Abstract:第6回 2013/7/5 教育・学習の人類学セミナー Masuda

更新日:2013/06/13

Culture and Attention: Implications for Developmental Research

Takahiko Masuda, University of Alberta, Canada

Abstract:

Issues of ethnicity and culture are some of the most controversial topics in the field of social science and humanities in the 21st century. Previously, psychologists have investigated the presumably universal aspects of psychological mechanisms and have paid little attention to the socio-cultural contexts in which these mechanisms take place. In the last three decades, however, cultural psychologists have investigated systematic cultural variations in psychological processes. These findings suggest that culture and human psychology mutually influence each other. In this talk, I will introduce cultural variation in attention and memory within the frameworks of holistic vs. analytic thought (Nisbett, 2003; Nisbett and Masuda, 2003; Nisbett, Peng, Choi, & Norenzayan, 2001; Nisbett & Masuda, 2003), and of “cultural products”—public, shared, tangible representations of culture available in a given society (Morling & Lamoreaux, 2008). I will begin by introducing studies which examined cultural variations in attention and memory (e.g. Masuda & Nisbett, 2001), and in aesthetic expression and design (Masuda, Gonzalez, Kwan, & Nisbett, 2008; Wang, Masuda, Ito, & Rashid, 2012).
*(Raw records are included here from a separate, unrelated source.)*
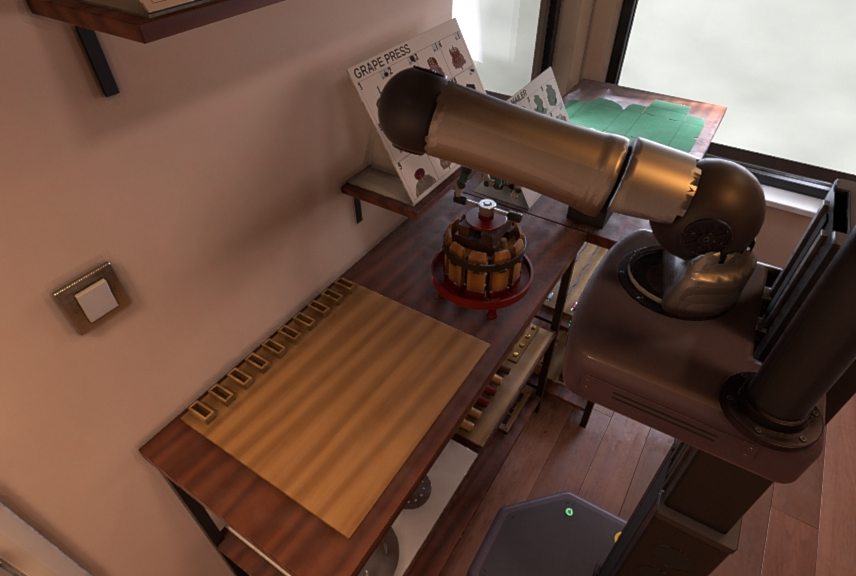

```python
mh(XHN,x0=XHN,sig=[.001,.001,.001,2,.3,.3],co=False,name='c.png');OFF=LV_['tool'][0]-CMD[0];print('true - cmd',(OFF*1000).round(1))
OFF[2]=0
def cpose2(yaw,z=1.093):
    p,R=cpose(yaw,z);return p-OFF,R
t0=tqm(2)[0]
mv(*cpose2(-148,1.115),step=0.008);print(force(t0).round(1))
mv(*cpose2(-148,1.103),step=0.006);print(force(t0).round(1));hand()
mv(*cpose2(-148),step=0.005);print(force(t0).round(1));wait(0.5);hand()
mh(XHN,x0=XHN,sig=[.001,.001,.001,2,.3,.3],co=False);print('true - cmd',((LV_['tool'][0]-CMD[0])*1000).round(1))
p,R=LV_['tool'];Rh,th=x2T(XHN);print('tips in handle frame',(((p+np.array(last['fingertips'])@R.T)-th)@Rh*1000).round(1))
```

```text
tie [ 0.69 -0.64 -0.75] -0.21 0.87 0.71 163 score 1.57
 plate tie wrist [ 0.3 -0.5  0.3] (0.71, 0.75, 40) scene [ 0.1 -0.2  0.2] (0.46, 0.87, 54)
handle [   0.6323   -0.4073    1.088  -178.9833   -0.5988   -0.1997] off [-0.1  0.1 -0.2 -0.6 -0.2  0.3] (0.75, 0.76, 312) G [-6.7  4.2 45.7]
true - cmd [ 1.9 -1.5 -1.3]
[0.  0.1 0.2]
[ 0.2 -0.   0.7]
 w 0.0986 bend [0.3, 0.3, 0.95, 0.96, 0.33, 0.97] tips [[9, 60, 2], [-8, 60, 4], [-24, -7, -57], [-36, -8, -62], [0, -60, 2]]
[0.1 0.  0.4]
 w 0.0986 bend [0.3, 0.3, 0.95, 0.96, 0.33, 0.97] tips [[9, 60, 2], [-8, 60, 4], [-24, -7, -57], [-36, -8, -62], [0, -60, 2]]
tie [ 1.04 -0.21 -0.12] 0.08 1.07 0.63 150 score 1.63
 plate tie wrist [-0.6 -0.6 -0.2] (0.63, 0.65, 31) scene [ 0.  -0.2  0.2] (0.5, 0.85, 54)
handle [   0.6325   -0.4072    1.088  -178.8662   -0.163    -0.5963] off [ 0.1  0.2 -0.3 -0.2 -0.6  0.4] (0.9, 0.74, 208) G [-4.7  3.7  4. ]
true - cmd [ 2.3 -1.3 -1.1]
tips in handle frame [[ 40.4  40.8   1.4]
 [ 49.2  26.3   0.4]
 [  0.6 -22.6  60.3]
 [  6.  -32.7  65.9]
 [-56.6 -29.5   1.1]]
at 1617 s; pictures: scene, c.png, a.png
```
I will then report recent findings of two developmental studies which investigated (1) when cultural variation in aesthetic expressions emerges and (2) how much caregivers’ patterns of narratives influence children’s development of culturally unique narratives (Senzaki & Masuda, 2013; Senzaki, Masuda, & Ishii, 2013). Implications will be discussed in relation to the development of culturally unique perspectives.